Tuesday, 22 November 2022
Sarah Ekdawi, Poems by Daylight
I've been reading an outstanding collection of poems by Sarah Ekdawi, published by Colenso Books in November 2022.
Copies are available from many sources, here is the W H Smith listing, as an example:
https://www.whsmith.co.uk/.../paper.../9781912788262.html
I wasn't surprised to learn that Sarah has worked as a translator and that she has a keen interest in Sikelianos and Cavafy.

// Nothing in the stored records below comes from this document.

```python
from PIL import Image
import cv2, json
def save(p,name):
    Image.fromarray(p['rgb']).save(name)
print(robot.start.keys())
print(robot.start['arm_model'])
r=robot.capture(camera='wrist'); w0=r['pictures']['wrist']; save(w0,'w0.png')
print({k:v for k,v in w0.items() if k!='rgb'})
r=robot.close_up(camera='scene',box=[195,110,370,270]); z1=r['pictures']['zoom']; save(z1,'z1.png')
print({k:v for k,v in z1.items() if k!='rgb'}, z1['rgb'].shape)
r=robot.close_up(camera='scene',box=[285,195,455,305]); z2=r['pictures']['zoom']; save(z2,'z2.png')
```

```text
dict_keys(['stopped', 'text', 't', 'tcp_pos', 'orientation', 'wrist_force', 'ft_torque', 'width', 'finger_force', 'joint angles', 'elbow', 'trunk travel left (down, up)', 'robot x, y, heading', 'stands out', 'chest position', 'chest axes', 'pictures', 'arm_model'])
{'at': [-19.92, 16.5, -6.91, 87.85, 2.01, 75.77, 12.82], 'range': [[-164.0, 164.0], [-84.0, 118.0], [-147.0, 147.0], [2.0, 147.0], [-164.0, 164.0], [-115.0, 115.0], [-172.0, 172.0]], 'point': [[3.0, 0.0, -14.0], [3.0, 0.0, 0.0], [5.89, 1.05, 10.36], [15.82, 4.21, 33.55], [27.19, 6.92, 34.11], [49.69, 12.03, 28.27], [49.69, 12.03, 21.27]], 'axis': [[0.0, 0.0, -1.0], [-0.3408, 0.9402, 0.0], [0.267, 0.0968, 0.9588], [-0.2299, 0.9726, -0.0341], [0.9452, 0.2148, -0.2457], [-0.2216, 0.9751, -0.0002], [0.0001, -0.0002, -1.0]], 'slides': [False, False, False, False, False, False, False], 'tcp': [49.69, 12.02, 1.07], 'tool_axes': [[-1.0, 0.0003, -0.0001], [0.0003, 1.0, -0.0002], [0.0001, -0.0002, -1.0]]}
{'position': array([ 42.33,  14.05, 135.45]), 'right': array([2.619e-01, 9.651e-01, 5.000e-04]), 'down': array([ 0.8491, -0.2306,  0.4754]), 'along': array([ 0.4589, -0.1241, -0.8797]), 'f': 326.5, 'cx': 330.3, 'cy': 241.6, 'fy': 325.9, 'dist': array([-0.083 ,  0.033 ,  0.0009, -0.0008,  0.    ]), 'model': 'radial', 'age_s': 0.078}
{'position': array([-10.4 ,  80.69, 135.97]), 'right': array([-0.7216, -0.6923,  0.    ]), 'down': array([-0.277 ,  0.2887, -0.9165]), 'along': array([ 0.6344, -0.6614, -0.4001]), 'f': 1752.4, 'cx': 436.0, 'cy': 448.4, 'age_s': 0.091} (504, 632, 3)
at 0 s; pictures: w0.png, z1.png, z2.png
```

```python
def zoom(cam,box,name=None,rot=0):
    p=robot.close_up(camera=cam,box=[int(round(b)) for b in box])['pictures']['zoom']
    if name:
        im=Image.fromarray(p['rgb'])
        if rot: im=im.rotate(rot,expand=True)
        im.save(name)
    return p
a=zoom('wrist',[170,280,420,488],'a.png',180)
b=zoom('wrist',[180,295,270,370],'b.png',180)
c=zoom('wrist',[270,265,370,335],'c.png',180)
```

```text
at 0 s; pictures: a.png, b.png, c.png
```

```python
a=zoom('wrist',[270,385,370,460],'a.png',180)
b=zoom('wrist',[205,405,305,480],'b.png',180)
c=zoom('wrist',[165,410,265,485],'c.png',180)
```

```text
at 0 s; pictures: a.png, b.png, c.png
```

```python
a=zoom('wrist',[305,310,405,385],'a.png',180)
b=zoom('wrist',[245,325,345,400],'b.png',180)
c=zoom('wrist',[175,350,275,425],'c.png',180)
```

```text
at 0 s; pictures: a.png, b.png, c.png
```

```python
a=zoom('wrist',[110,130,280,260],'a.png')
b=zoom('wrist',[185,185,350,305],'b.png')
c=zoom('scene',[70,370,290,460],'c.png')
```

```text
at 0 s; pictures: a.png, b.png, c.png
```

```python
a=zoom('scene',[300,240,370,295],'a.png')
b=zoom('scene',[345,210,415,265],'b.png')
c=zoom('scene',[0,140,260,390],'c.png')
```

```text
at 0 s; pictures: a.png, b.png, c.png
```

Poems by Daylight will continue to make a deep impression. Recommended!
From the publisher:
Sarah Ekdawi grew up in an Anglo-Egyptian household, inspiring in her a lifelong interest in other languages and cultures, including the dialect and literature of her mother's native Dorset. This first published collection of poetry represents a lengthy engagement, with poetry, as reader, scholar and translator (of Modern Greek). Composed over a twenty-year period, the poems can be read as five 'conversations' - the five sections of the collection - with significant others. Poems by Daylight raises questions about identity, intimacy, rejection, loss and gain. It reflects the author's love of the sea and especially the Dorset coast; her years in Ireland and her walks around the beautiful lake on the campus at MCU Thailand, where she is a visiting teacher. Above all, these poems address the fragility of human love, with all its 'slips and flaws and missed connections'.